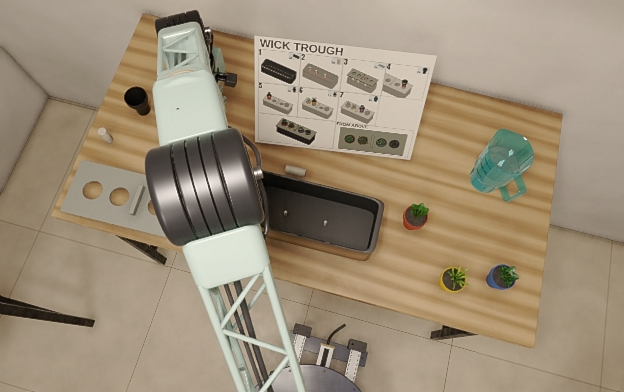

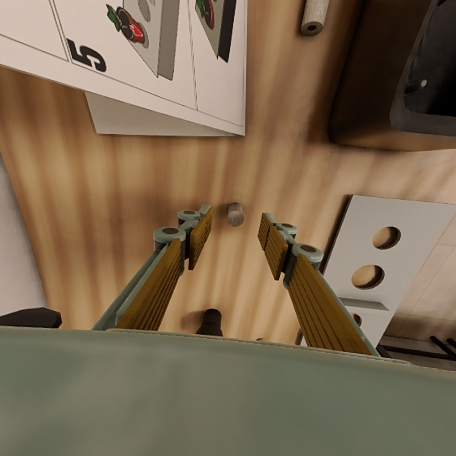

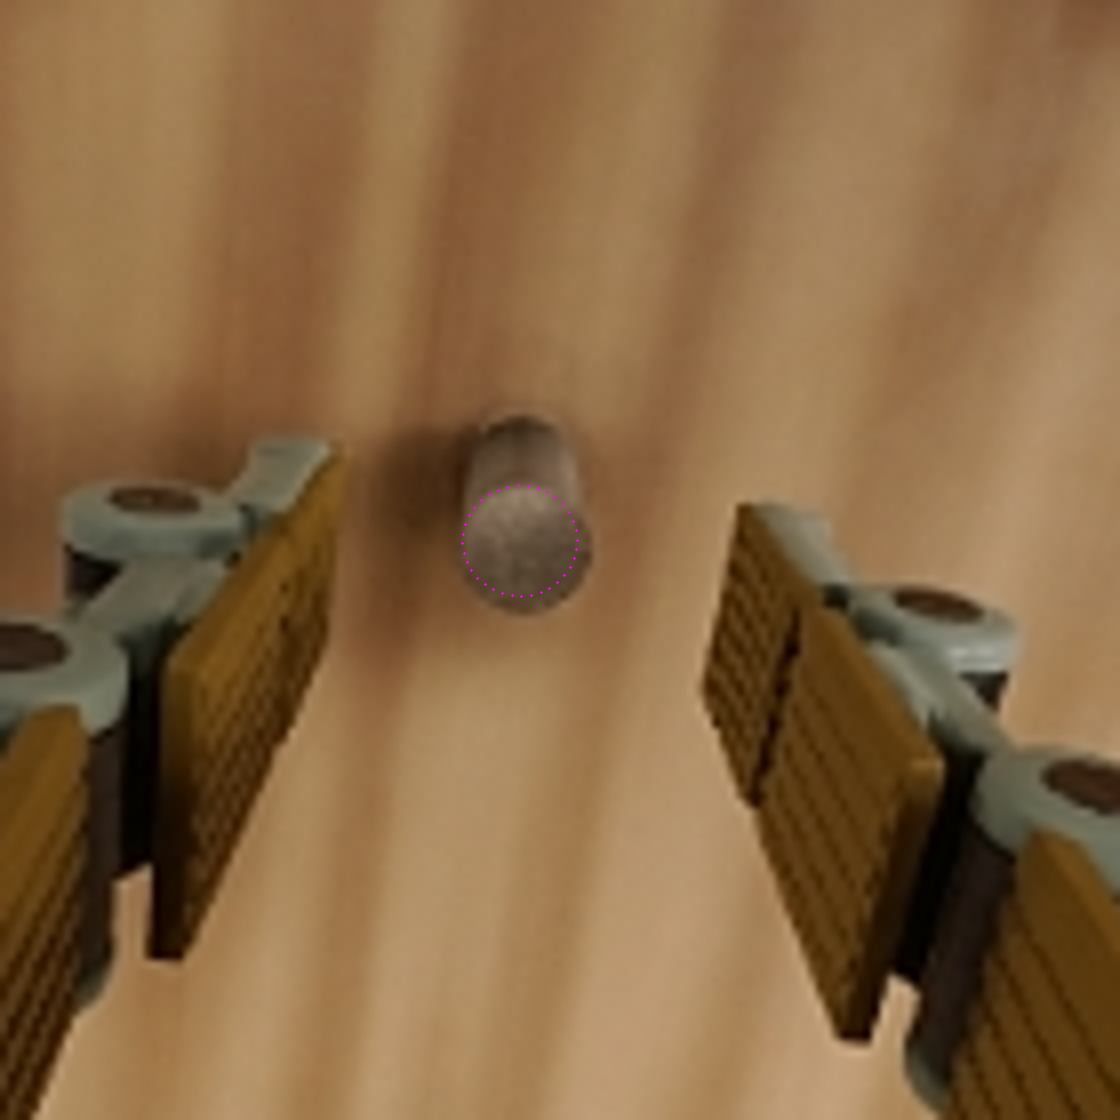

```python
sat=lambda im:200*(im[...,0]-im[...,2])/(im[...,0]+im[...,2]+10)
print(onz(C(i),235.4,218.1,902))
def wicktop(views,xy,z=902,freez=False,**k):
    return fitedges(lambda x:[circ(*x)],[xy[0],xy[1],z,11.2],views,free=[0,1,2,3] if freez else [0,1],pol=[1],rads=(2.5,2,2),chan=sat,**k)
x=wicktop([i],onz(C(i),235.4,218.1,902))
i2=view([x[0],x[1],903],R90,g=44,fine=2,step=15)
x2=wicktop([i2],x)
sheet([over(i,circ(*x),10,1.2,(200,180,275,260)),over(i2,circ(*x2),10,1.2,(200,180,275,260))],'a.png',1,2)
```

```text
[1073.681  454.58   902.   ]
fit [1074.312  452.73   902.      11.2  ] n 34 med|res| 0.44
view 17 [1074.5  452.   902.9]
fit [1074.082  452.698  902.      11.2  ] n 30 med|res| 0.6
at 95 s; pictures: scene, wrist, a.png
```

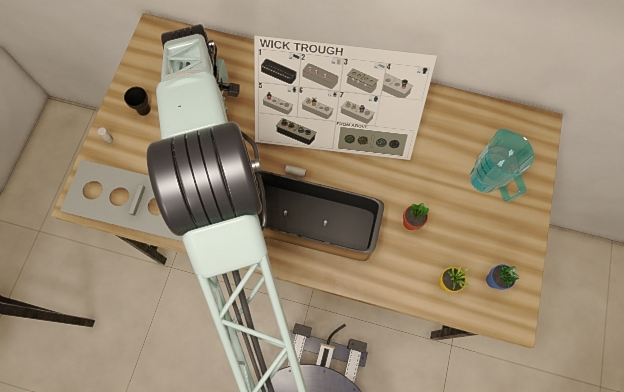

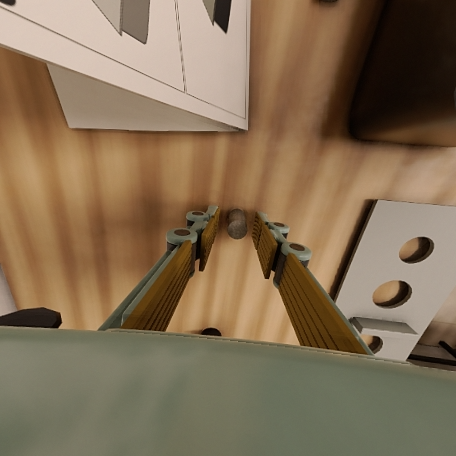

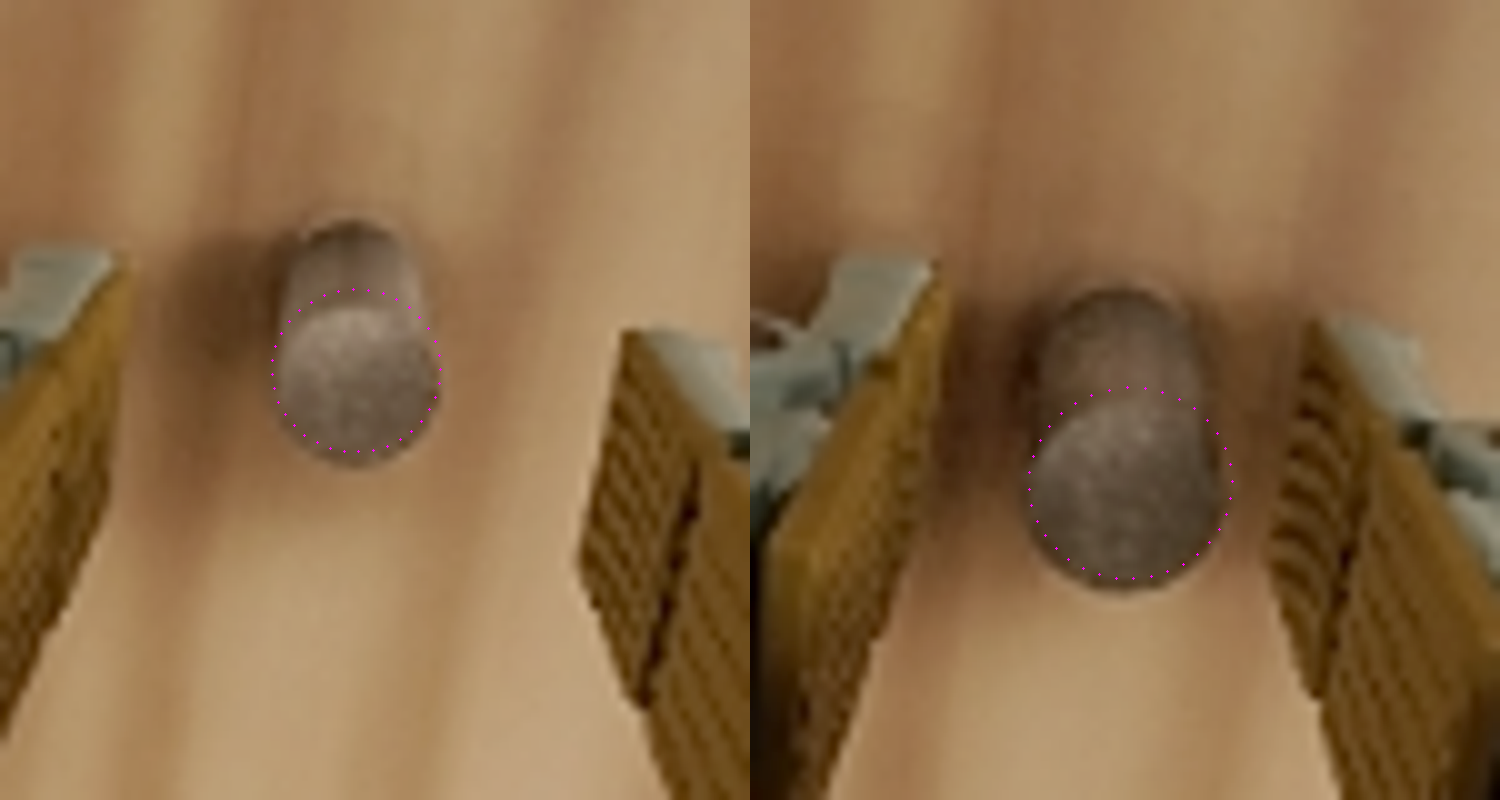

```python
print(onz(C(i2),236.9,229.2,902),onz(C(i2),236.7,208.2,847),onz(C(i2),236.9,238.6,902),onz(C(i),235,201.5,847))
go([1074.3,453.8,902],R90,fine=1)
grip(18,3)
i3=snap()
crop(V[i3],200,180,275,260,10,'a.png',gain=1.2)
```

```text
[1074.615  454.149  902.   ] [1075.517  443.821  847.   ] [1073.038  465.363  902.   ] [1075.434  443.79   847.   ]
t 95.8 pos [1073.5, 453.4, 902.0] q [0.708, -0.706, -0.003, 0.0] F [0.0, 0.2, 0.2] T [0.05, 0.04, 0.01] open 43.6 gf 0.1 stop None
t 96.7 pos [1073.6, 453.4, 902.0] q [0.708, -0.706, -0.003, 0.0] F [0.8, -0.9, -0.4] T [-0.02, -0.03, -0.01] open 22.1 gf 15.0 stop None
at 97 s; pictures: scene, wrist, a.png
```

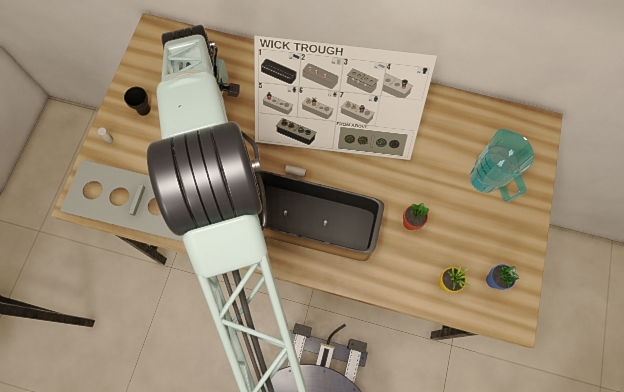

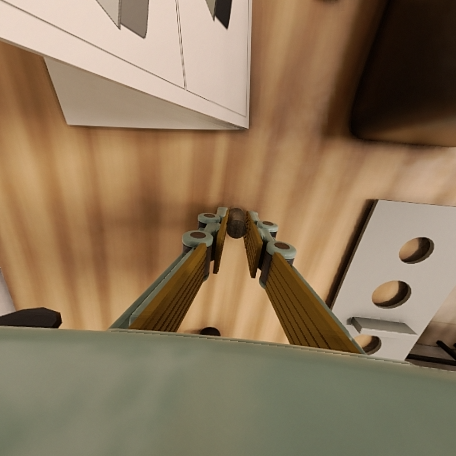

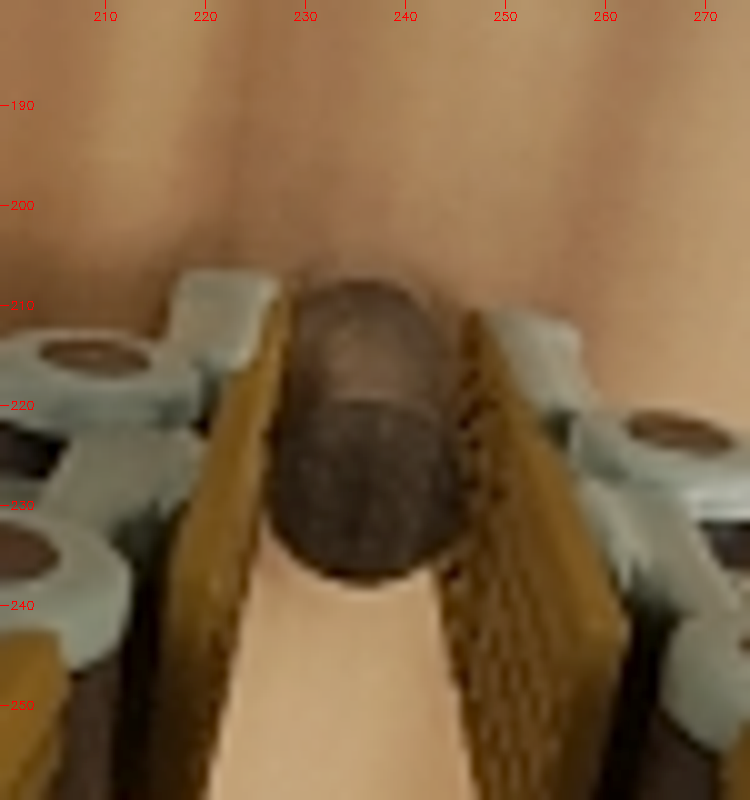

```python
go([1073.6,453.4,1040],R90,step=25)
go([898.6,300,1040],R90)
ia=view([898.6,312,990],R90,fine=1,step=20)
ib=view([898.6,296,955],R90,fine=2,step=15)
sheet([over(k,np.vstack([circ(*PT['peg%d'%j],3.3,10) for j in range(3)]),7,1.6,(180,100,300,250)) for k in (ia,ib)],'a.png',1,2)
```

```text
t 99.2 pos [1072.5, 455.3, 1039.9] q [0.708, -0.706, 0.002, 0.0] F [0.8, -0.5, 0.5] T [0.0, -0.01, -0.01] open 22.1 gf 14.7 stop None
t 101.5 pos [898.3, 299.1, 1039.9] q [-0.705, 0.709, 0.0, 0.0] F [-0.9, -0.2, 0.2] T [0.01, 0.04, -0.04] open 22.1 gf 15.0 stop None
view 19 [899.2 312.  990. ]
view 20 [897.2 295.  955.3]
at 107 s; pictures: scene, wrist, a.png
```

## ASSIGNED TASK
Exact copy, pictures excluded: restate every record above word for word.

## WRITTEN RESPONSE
```python
sat=lambda im:200*(im[...,0]-im[...,2])/(im[...,0]+im[...,2]+10)
print(onz(C(i),235.4,218.1,902))
def wicktop(views,xy,z=902,freez=False,**k):
    return fitedges(lambda x:[circ(*x)],[xy[0],xy[1],z,11.2],views,free=[0,1,2,3] if freez else [0,1],pol=[1],rads=(2.5,2,2),chan=sat,**k)
x=wicktop([i],onz(C(i),235.4,218.1,902))
i2=view([x[0],x[1],903],R90,g=44,fine=2,step=15)
x2=wicktop([i2],x)
sheet([over(i,circ(*x),10,1.2,(200,180,275,260)),over(i2,circ(*x2),10,1.2,(200,180,275,260))],'a.png',1,2)
```

```text
[1073.681  454.58   902.   ]
fit [1074.312  452.73   902.      11.2  ] n 34 med|res| 0.44
view 17 [1074.5  452.   902.9]
fit [1074.082  452.698  902.      11.2  ] n 30 med|res| 0.6
at 95 s; pictures: scene, wrist, a.png
```




```python
print(onz(C(i2),236.9,229.2,902),onz(C(i2),236.7,208.2,847),onz(C(i2),236.9,238.6,902),onz(C(i),235,201.5,847))
go([1074.3,453.8,902],R90,fine=1)
grip(18,3)
i3=snap()
crop(V[i3],200,180,275,260,10,'a.png',gain=1.2)
```

```text
[1074.615  454.149  902.   ] [1075.517  443.821  847.   ] [1073.038  465.363  902.   ] [1075.434  443.79   847.   ]
t 95.8 pos [1073.5, 453.4, 902.0] q [0.708, -0.706, -0.003, 0.0] F [0.0, 0.2, 0.2] T [0.05, 0.04, 0.01] open 43.6 gf 0.1 stop None
t 96.7 pos [1073.6, 453.4, 902.0] q [0.708, -0.706, -0.003, 0.0] F [0.8, -0.9, -0.4] T [-0.02, -0.03, -0.01] open 22.1 gf 15.0 stop None
at 97 s; pictures: scene, wrist, a.png
```




```python
go([1073.6,453.4,1040],R90,step=25)
go([898.6,300,1040],R90)
ia=view([898.6,312,990],R90,fine=1,step=20)
ib=view([898.6,296,955],R90,fine=2,step=15)
sheet([over(k,np.vstack([circ(*PT['peg%d'%j],3.3,10) for j in range(3)]),7,1.6,(180,100,300,250)) for k in (ia,ib)],'a.png',1,2)
```

```text
t 99.2 pos [1072.5, 455.3, 1039.9] q [0.708, -0.706, 0.002, 0.0] F [0.8, -0.5, 0.5] T [0.0, -0.01, -0.01] open 22.1 gf 14.7 stop None
t 101.5 pos [898.3, 299.1, 1039.9] q [-0.705, 0.709, 0.0, 0.0] F [-0.9, -0.2, 0.2] T [0.01, 0.04, -0.04] open 22.1 gf 15.0 stop None
view 19 [899.2 312.  990. ]
view 20 [897.2 295.  955.3]
at 107 s; pictures: scene, wrist, a.png
```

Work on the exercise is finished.